182 / 2022-04-30 19:03:03

Performance assessment of LC3 concrete structures considering life-cycle cost and environmental impacts

LC3; Seawater Sea sand; RCA; FRP; Environmental impacts; CO2 emissions; Energy consumption.

Traditional concrete, composed of cement, aggregate, fresh water, and river sand, has caused huge damage to the natural ecological environment. Developing green materials in infrastructure construction is of vital importance for sustainable development. Limestone calcined clay cement (LC3) is a suitable alternative for the reduction of CO₂ emission and resource consumption in the cement industry. Recycle concrete aggregate (RCA), seawater and sea sand are potentially advantageous from a sustainability perspective, especial in coastal regions. Fiber-reinforced polymer (FRP) bars with excellent corrosion resistance are ideal alternative materials for steel bars in a corrosive environment to minimize maintenance. In this paper, a type of green concrete structure combining LC3, seawater, sea sand, RCA, and FRP bar has been focused on, and the structural performance considering life cycle cost and environmental impacts have been assessed to verify the considerable sustainable advantages.

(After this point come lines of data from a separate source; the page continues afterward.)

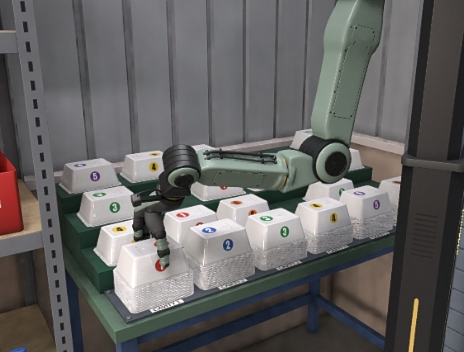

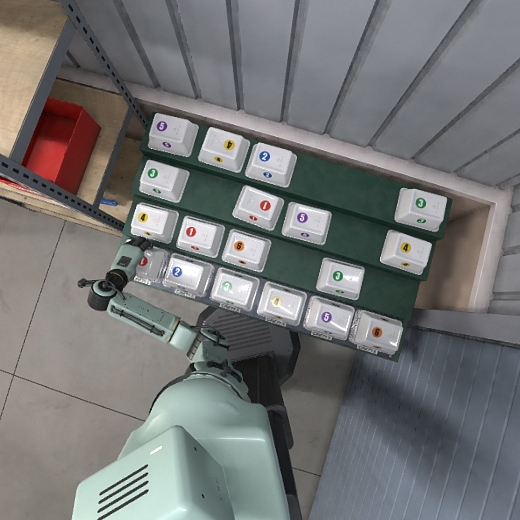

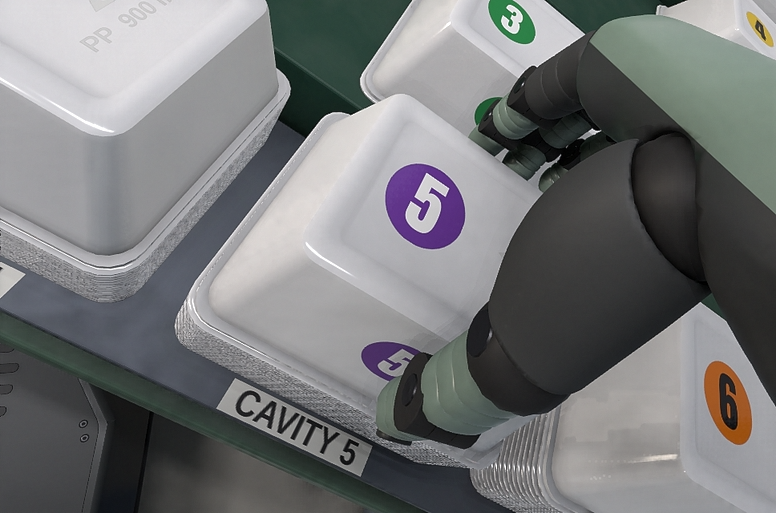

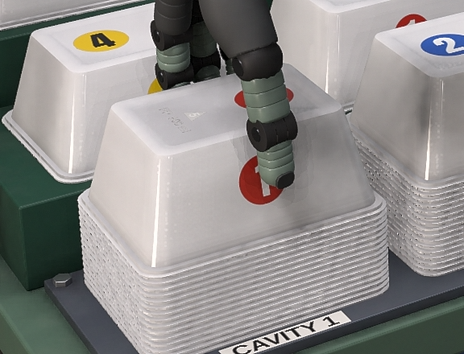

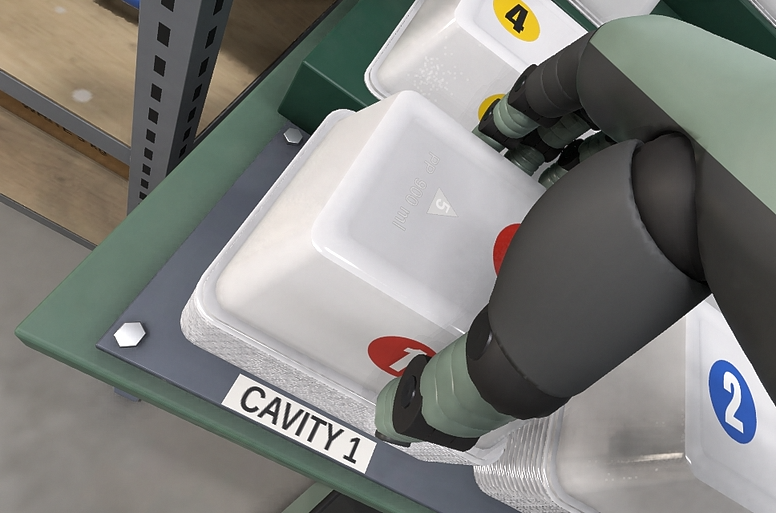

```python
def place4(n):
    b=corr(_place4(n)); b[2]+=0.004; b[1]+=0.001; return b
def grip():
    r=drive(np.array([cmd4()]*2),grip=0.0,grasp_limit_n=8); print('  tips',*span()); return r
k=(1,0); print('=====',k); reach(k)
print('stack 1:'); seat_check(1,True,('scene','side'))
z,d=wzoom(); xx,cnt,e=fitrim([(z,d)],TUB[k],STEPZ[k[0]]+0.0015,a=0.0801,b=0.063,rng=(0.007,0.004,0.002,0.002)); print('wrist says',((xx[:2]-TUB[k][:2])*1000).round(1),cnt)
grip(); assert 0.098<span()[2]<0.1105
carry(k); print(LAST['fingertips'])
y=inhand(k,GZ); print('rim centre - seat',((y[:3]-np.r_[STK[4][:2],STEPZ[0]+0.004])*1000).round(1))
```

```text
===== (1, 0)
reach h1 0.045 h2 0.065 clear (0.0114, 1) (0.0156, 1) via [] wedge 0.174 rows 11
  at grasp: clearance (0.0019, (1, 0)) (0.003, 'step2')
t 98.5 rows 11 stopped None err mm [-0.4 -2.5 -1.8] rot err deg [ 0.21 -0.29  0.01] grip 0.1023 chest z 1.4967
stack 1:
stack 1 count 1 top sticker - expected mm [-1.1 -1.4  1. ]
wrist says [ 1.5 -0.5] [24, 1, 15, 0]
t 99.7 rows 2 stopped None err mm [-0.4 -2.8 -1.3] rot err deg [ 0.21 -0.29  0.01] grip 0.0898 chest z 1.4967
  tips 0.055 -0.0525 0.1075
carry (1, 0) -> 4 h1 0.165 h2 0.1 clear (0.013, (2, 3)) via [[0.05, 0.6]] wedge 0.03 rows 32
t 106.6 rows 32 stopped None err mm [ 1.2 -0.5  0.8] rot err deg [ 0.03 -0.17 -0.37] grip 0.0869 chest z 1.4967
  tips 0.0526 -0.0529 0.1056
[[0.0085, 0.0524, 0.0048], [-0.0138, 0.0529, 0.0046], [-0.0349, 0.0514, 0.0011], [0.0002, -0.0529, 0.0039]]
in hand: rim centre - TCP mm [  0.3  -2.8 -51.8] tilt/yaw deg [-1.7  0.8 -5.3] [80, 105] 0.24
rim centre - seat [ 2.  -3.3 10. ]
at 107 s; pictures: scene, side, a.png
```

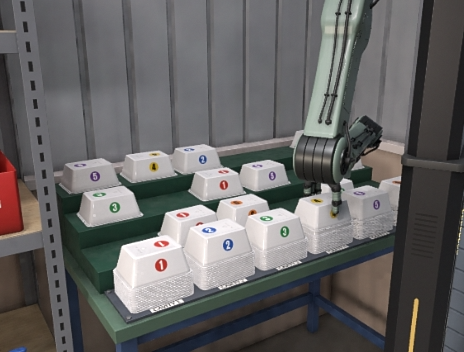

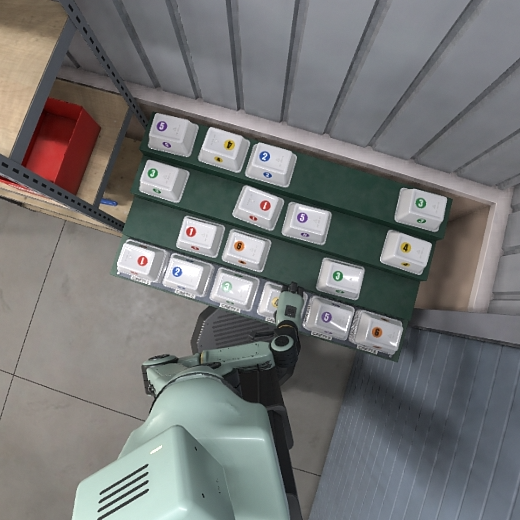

Compared with traditional concrete, the green concrete developed has lower cost and environmental impact (Fig.1, Fig. 2): the global warming potential (GWP) and energy consumption have reduced by 40.9% and 25.6%, respectively.  In addition, the effects of the substitution rate level of LC3, the production process of calcined clay and cement, and the transportation distance of RAC on the environmental impacts and cost have been identified quantitatively. The results show that the GWP and energy consumption for the green concrete with a 50% substitution rate of LC3 was 14.6% and 6.1% lower than that of the 35% substitution rate. Compared with the remaining two production processes, the environmental impacts of the high investment best available technology (BAT) level have been reduced by 26%~33.7% (CO₂ emissions) and 17%~40.2% (energy consumption) (Fig.3, Fig. 4). With the decrease in the distance from demolished buildings to the recycling process plant, the environmental impacts of the green concrete were reduced gradually, indicating that the utilization of RCA in a more sustainable form depends on the continuous optimization of recycling planning in urban (Fig.5, Fig. 6).